The IncP-1β plasmid pTP6 that was originally isolated in a triparental mating from mercury-polluted river sediments contains merR1TPAGB1 and merR2B2D2E gene clusters conferring a broad-range mercury resistance [26].
Generation of transconjugant bacterial strains
Plasmid pTP6 was transferred from E. coli JM109 to C. metallidurans CH34 by biparental mating. Donor and recipient cells were mixed (1∶4) and placed in a sterile filter onto plate count agar (PCA) (Merck, Darmstadt, Germany). After overnight incubation at 28°C, transconjugants were selected on LPTMS agar plates containing succinate (0.3%) as sole carbon source and supplemented with Hg2+ (0.04 mM). The transconjugants were further tested for growth in liquid LPTMS medium containing succinate (0.3%) as sole carbon source and supplemented with Hg2+ (0.09 mM).

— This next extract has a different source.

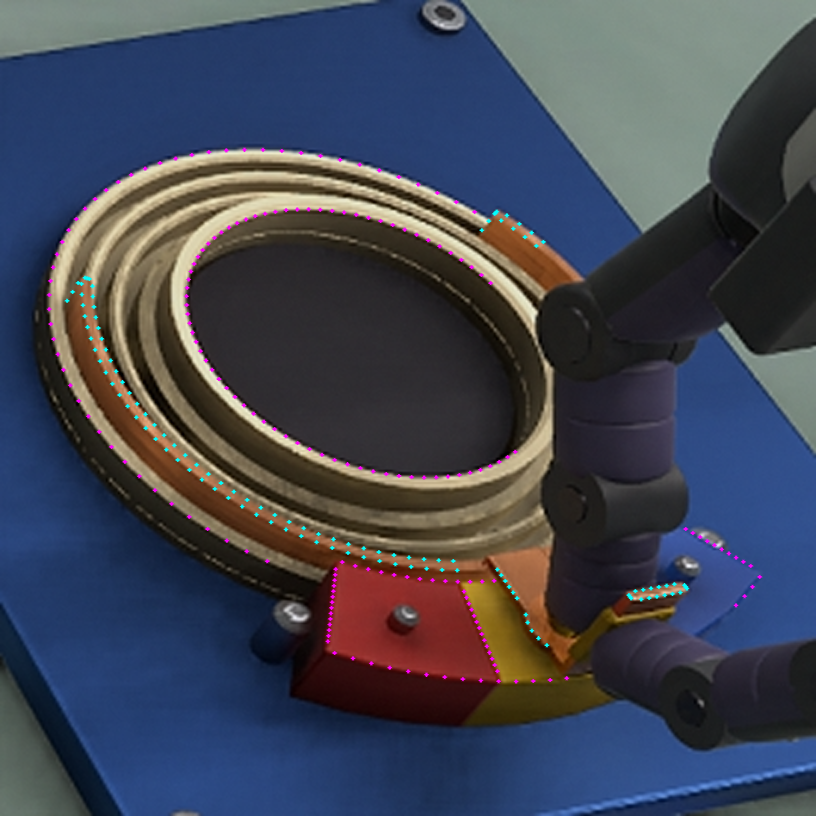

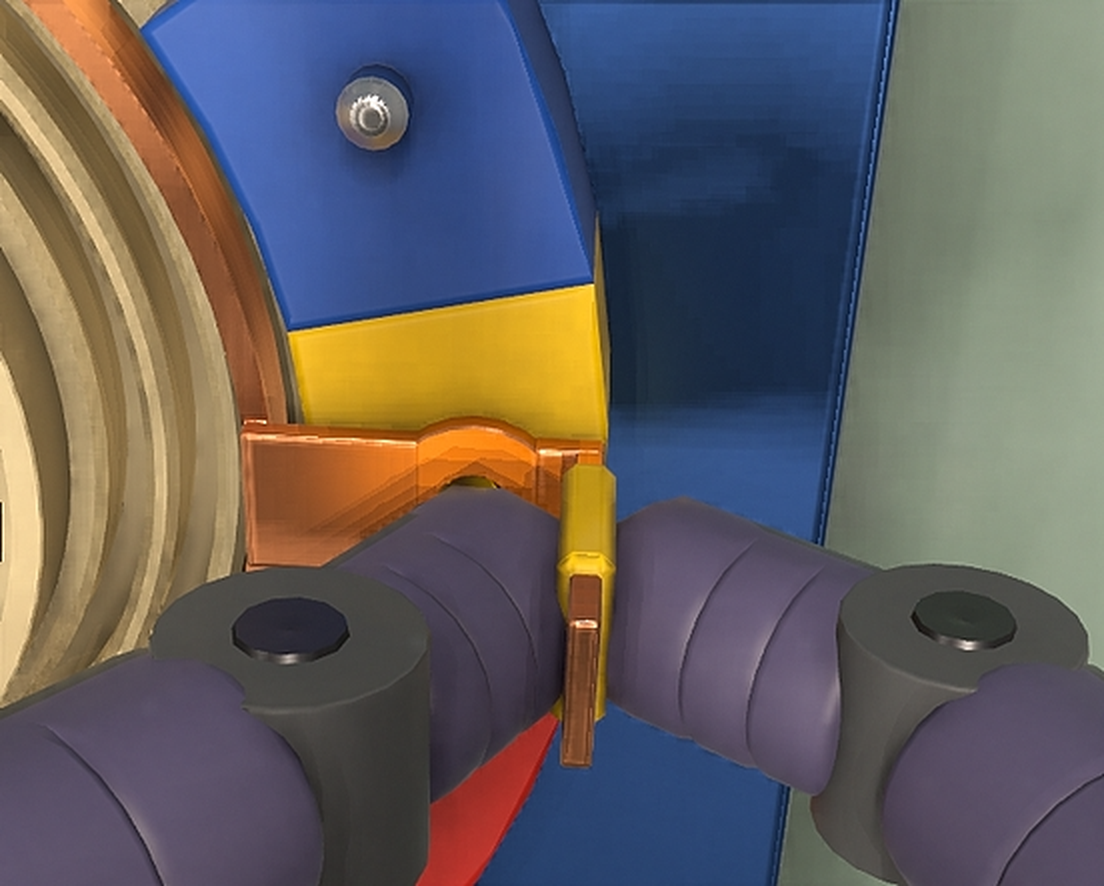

Genomic DNA purification was performed by standard procedures [31]. Plasmid extraction from C. metallidurans transconjugants, C. metallidurans CH34, C. necator JMP134 (pJP4) and E. coli JM109 (pTP6) was performed using the method of Kado and Liu with minor modifications [32], [33]. The presence of heavy metal resistance genes in genomic and plasmid DNA was analyzed by polymerase chain reaction (PCR) with specific primers. Primers used for merB gene amplification were the forward 5′-TCGCCCCATATATTTTAGAAC-3′ and the reverse 5′-GTCGGGACAGATGCAAAGAAA-3′ [34]. Primers used for amplification of chrB gene were the forward 5′-GTCGTTAGCTTGCCAACATC-3′ and the reverse 5′-CGGAAAGCAAGATGTCGAATCG-3′ [35], [36]. Primers used for copA gene amplification were the degenerated forward Coprun F2, 5′-GGSASBTACTGGTRBCAC-3′ and the degenerated reverse Coprun R1, 5′-TGNGHCATCATSGTRTCRTT-3′ [37]. Plasmids and PCR products were visualized in agarose gel electrophoresis (0.7%) in TAE buffer (0.04 M Tris, 0.04 M acetate, 0.001 M EDTA, pH 8.0).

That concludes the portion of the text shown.